CRIMES HEDIONDOS: Os detentos condenados por crimes hediondos – quando há violência e grande potencial ofensivo – terão regras mais rigorosas para o cumprimento da pena, como restrição a saídas temporárias e à progressão de regime. O projeto também aumenta o número de crimes considerados hediondos, como roubo que resulta em lesão grave, furto com explosivo, homicídio cometido com arma de fogo de uso restrito.

INFILTRADOS: O texto apresenta as situações em que provas podem ser obtidas por policiais disfarçados e a validação de flagrantes em operações especiais com agentes infiltrados. Poderão ser condenados, por exemplo, aqueles que venderem arma ou munição a um agente policial disfarçado, desde que haja indicativos de conduta criminal preexistente.

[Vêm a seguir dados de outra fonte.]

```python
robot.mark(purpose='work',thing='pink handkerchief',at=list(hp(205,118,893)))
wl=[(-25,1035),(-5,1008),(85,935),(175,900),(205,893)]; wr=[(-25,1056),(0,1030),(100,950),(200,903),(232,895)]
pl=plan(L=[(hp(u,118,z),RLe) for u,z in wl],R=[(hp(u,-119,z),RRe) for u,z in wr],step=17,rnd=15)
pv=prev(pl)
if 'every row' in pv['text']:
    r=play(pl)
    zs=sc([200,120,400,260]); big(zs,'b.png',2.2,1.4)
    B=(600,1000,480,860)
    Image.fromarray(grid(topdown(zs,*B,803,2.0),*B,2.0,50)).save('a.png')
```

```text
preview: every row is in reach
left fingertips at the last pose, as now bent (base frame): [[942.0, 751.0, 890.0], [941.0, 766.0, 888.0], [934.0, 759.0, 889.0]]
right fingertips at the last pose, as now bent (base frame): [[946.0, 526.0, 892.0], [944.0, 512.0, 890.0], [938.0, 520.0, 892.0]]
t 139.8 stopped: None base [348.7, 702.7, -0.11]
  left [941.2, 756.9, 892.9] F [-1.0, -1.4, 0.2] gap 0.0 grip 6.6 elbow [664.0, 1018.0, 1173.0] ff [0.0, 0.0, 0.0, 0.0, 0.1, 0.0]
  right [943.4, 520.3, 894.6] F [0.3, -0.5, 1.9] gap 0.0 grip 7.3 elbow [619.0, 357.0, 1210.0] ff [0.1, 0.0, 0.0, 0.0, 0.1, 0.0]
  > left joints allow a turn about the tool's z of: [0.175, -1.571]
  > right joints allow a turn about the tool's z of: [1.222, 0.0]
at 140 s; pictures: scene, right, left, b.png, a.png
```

PRESÍDIOS FEDERAIS: O tempo máximo de permanência de líderes de facções criminosas em presídios federais passa de 360 dias para três anos, com possibilidade de renovação.

Assistência ao policial: Policiais investigados por matar alguém sem confronto ou legítima defesa no exercício de suas funções que não indicarem um advogado pessoal, e se não houver defensor público responsável, terão direito a um advogado pago pela corporação. A regra também vale para militares em ações de Garantia da Lei e da Ordem (GLO).